Sometimes the reminders work.
For me, I’ve found a mix of multiple accounts and personal capital to be useful. Multiple accounts because that is how we save for specific things (all in capital one so they’re easy to manage). It’s kind of a digital envelope method. Then personal capital to keep an eye on the big picture. The thing I like about the multiple accounts is that it helps my anxiety to know that if I absolutely needed to (hello medical shitshow of late 2017 through 2018) I can raid some of the savings accounts in addition to my EF if absolutely necessary. Plus I get a really obscene amount of joy from seeing balances accrue in the accounts for things I’m saving for.
Well I have discovered that my method during times of emotional distress is to ignore the crap out of everything except checking YNAB buckets every few weeks.
Not recommended for long term goal achievement, but is recommended to remind oneself that HELL YEAH I am no longer an out of control emotional spender (out of control = history of frozen corn dog impulse buys for daaaaaays and box hair dye and maybe a thrifted sweater) and that my current emotional spending (wine all the wine) is still well within my overall spending parameters.
I’m usually not too anxious about tracking in general - we have a system that is fairly high level that works for us. Everything’s in Mint, which lets me check on trends and yearly spending easily, as well as a helpful fraud monitoring tool. Then additionally we have a monthly date to tally up our assets and see how our overall saving/investment trends look - this was huge for my husband, because when we first started really investing a few years ago he was pretty obsessively tracking the markets and our accounts. Setting a date meant it was a lot easier for him to leave it alone on a day-to-day basis.
I did have some anxiety about buying our new car - we financed it (0% financing FTW) over 5 years, and I didn’t want to have to consider the car payment as part of my monthly budget because it’s not a permanent cost, but I was struggling to come up with a good way to conceptualize it as sufficiently separate. What we ended up doing is a 5 year CD ladder, which may not actually be the financially optimal thing to do vs market returns, but I now know that every year for the next 4 years a CD will mature and kick out my car payments for the year. And thus, all my car payment anxiety went away. (I realize this is from the ridiculously privileged point we find ourselves in where we actually have the money available to set up the CD ladder, thank you house sale)
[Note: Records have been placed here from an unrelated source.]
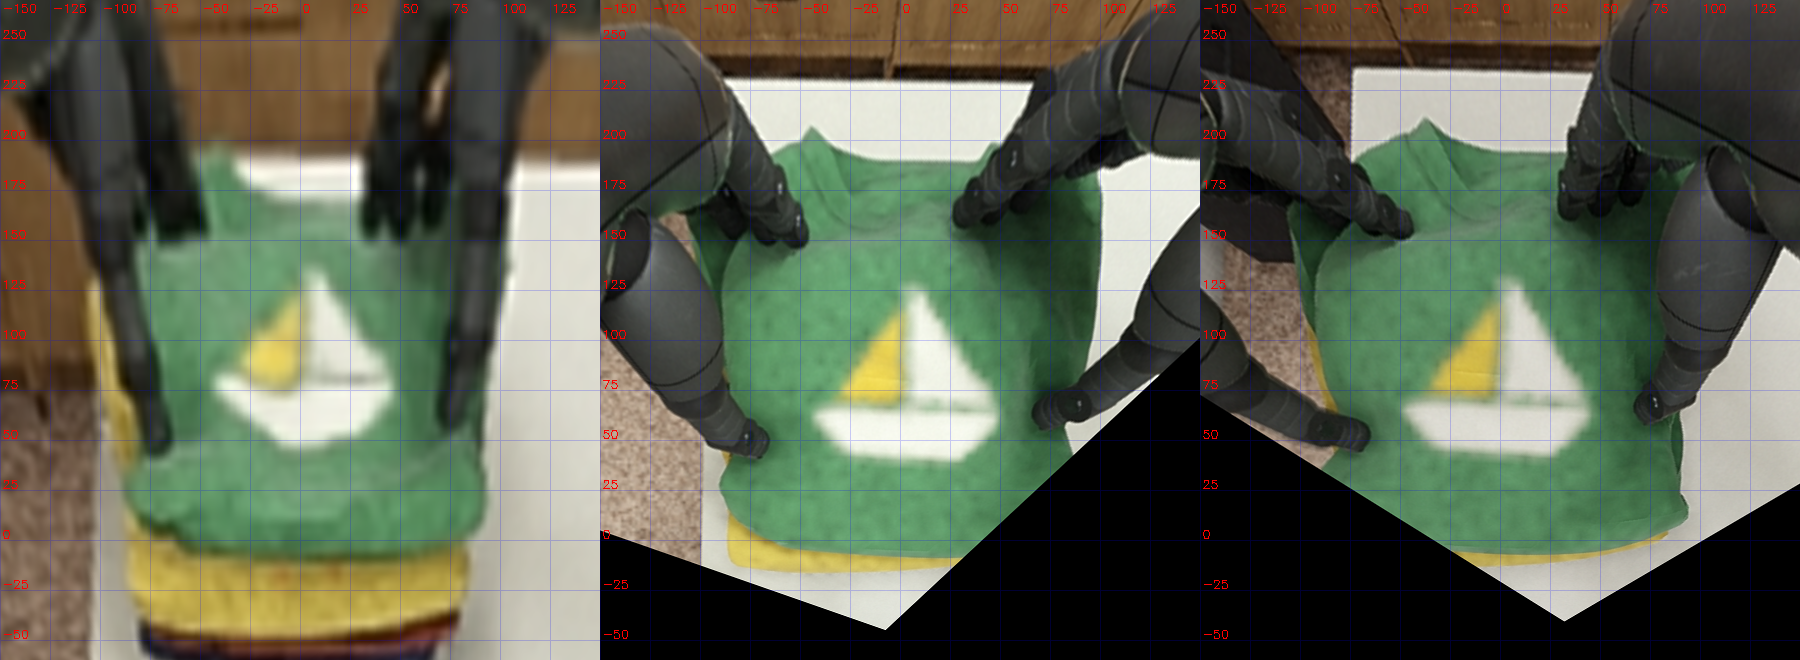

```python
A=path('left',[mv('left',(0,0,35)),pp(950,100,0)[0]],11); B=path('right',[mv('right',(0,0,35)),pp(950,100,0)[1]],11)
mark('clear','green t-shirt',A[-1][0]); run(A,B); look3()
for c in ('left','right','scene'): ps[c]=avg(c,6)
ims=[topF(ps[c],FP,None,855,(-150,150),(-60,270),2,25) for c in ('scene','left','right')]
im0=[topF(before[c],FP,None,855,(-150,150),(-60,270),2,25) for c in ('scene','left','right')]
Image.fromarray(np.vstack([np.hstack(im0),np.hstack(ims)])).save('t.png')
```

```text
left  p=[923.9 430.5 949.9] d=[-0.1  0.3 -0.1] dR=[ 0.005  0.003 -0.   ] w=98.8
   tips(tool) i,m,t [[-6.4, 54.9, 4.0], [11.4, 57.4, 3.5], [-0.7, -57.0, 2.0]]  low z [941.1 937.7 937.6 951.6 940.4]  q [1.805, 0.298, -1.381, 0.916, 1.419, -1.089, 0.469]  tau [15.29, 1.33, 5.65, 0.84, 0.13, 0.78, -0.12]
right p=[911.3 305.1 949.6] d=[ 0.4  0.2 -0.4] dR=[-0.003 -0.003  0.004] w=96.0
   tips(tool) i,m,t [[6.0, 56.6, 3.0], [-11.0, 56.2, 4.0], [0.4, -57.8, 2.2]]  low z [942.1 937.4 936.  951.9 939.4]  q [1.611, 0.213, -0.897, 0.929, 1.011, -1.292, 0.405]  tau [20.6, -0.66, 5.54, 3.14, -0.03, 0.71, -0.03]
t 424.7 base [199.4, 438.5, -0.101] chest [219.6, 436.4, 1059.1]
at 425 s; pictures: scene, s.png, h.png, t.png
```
This is a good question. And the answer is that I haven’t. I budget for my premiums, and a bit for prescriptions and over the counter medicines, and I have a mental allotment for dental costs per year. But for human body costs? I have no idea how to handle. Every year is so different. Last year I paid a fair bit for PT for back stuff, but I don’t anticipate that going forward (fingers crossed).
I’ve basically just sort of come to terms with it being an unknown. Like pet costs, really, haahah. They hit you and you pay them, and can… anticipate that the bad years will come, but not when.